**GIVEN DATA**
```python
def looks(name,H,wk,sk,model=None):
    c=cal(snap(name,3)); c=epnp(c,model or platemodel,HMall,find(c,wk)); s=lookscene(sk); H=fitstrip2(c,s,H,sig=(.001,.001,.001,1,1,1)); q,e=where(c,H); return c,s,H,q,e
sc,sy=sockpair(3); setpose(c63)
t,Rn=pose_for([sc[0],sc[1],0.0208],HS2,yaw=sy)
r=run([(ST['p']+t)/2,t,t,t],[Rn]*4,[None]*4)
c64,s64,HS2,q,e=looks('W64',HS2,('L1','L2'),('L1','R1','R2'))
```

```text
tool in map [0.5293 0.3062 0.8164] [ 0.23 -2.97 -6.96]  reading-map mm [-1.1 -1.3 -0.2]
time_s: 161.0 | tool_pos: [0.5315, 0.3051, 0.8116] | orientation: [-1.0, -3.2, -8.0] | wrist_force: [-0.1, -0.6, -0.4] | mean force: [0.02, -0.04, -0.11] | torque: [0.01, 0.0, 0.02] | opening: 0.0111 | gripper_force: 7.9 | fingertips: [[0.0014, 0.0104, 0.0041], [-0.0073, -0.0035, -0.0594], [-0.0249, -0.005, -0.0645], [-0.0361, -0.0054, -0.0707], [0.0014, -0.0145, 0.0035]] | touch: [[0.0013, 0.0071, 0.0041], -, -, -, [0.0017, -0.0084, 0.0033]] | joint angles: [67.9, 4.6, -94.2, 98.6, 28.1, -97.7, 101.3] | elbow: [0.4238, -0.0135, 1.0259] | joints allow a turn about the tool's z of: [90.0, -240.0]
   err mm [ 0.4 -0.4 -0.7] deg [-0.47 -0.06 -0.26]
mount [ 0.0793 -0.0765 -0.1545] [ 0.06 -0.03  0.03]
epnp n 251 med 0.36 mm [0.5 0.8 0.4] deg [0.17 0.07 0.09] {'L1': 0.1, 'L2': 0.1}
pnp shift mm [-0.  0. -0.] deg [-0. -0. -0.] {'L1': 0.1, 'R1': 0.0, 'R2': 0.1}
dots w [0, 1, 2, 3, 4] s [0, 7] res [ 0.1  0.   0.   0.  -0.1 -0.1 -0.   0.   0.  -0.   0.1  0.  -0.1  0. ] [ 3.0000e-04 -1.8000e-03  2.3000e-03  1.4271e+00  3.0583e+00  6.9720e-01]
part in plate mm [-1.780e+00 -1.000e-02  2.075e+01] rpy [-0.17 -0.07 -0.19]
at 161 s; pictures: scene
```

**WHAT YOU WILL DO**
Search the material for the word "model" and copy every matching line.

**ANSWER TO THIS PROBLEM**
def looks(name,H,wk,sk,model=None):
    c=cal(snap(name,3)); c=epnp(c,model or platemodel,HMall,find(c,wk)); s=lookscene(sk); H=fitstrip2(c,s,H,sig=(.001,.001,.001,1,1,1)); q,e=where(c,H); return c,s,H,q,e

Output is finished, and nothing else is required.